Tambourine Road

Manisha Anjali

When the old fisherman walked into the sea to end his life on November 12, 1934, he stitched a song into the white coral growing on the underside of The Mermaid, the sunken barge we had come to know as mythic. The fisherman had no human lover. He was in love with the sea.

Eighty-eight years later, a film crew went deep underwater to document the fabled Mermaid wreckage, and by accident, retrieved the forgotten song. They made the fisherman’s devotion public. It was played on national radio. It inspired the people to love the sea again. 

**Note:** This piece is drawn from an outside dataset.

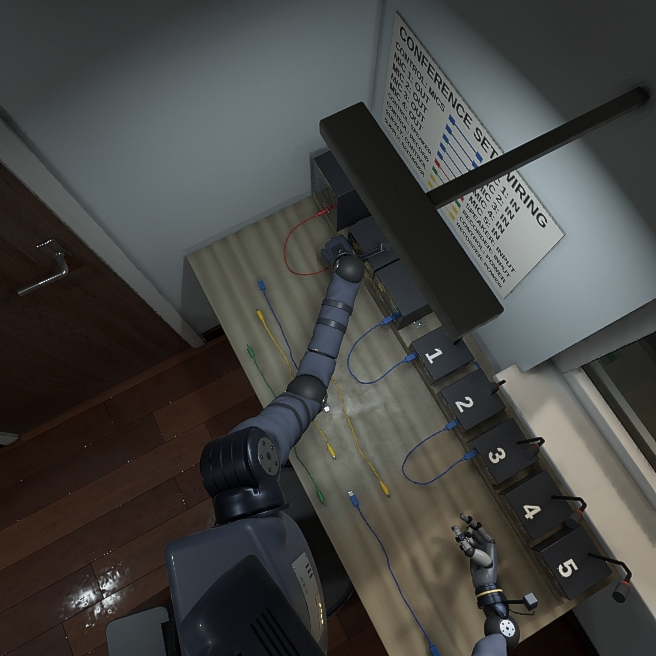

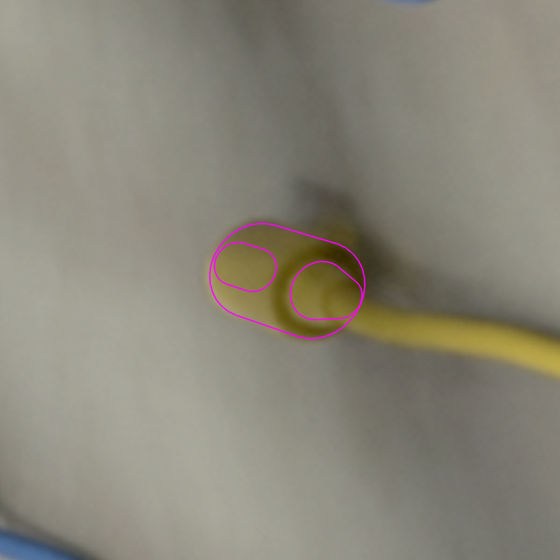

The song of the devotee is the same, death after death. Beings of flesh and blood who are in love with seas, volcanos and trees archive devotion to the natural world by stitching their songs inside a living entity that constantly dreams and renews. The devotees sew their compositions to the roots of trees, to the faces of flowers and into the seams of forests beneath the sea. The songs are in perpetual state of birth and re-enactment. Devotion outlives the devotee. Devotion is always living. 

When the song stitched into the roots of the yellow wildflowers on the side of the Tambourine Road was unearthed by accident, by a team of road workers on June 23, 2022, the road split open and flooded.

The song told the story of the devotee who was married to the Mourning River, one-hundred years ago. She was the clothes washer for the military family who lived at the top of the hill, on Saudade Estate.

She washed clothes in the river every third day. She smoked bidis rolled with newspaper, wore jasmine in her braids and studied the maps on banana leaves.

And she beat the clothes against the rocks. And beat her song against the tobacco sky, until the blood ran down her mouth.

Have you ever been loved by a river?

When she ran away from Saudade Estate, she travelled through the Mourning on a little tin boat. At the point where the river meets the sea, the devotee changed into a snake and swam through the waking dream of the river. 

The love of the river is sublime.

When the devotee cupped her hands and drank from the Mourning, she was given the dream of the delta. When living things died, the Mourning would carry them to the afterlife, where it would be decided, if we were to be born again, or live as stars.

I have no human lover. I have no buffalo lover. I am in love with the river.

The Mourning had been dying for a long time, because the people had forgotten how to love the river. The devotee promised not to forget the body of water. She stitched her devotion to the roots of yellow wildflowers on the banks, where she slept naked with the snakes.

If forget the river. The river will disappear. When I forget, the river becomes a highway.

In time, the devotee grew old. And with old age, life took on the habits of a fluttering dream, and memory became fragile, fickle and far away. If the devotee forgot a part of the river like the mouth that opens to the sea, the brackish taste of sunrise, the hot stones where the tortoises sleep, the rhythm of the heartbeat in the ancient current then that part of the river would disappear. 

And they did. 

Before departure, the devotee changed into a stone, and jumped into the stream. The river was forgotten. The levee swelled and burst into our lungs. The Mourning drowned our villages and temples, then returned to the earth. The Mourning was reborn as Tambourine Road.

Notes

On the soundscape:
Retrieved from the roots of wildflowers on the side of Tambourine Road, on June 23, 2022. The vocal improvisation of the devotee who was married to the Mourning River. The improvisation speaks to devotional love between a human and non-human entity who are bound by memory.